Net Neutrality is dying in Japanese cellphone ISPs
Link: 「あまりに急」「検閲では」――携帯フィルタリングに事業者から不満続出 (1/2) - ITmedia News.
未成年者は携帯フィルタリングに原則加入――昨年末、総務省の突然の要請が、携帯コンテンツ業界に波紋を広げている。未成年者は市場のけん引役。「一律フィルタリングでは健全なサイトも見られなくなる」「検閲に近い」などと、事業者側は不満を募らせる。
Net Neutrality is one of the hottest topic here in the States, and there’s a strong reaction against the ISPs shutting down p2p traffic etc. and FCC started an investigation on these ISPs like Comcast.
In Japan … Net Neutrality already is about to die in just a month, at least if you surf the net with cellphones. In the last December, Ministry of Internal Communications (総務省) “requested” Japanese major cellphone ISPs (NTT DoCoMo, KDDI and SoftBank, which makes 99.9% share of the market) to “force” URL blocking if the subscribers are minors, i.e. under 18 years old. The subscriber can opt-out the filtering if they and their parents agree to, but it’s on by default.

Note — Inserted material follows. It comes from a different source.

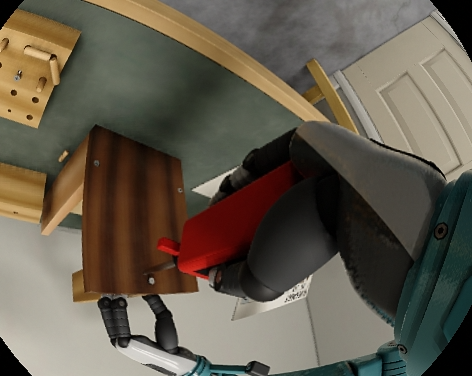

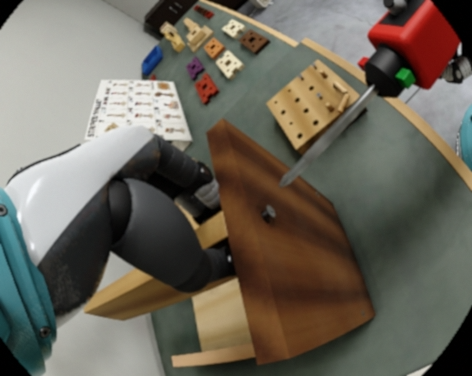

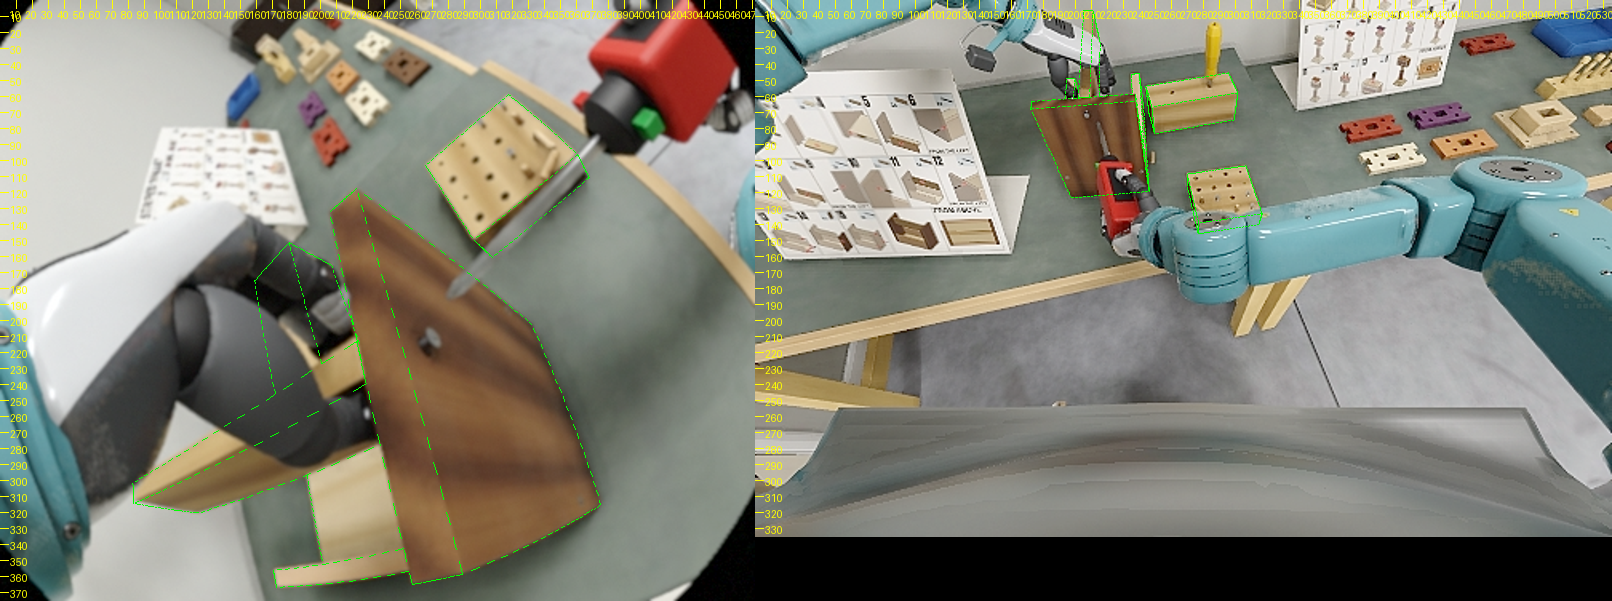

The list of blocked sites are maintained by the company called Net Star and those three ISPs all use the same blacklist. Net Star is just a private company and the goverment is trying to filter the internet for underage users based on this list. WTF?
These days it seems Japan is trying to become China in terms of internet control.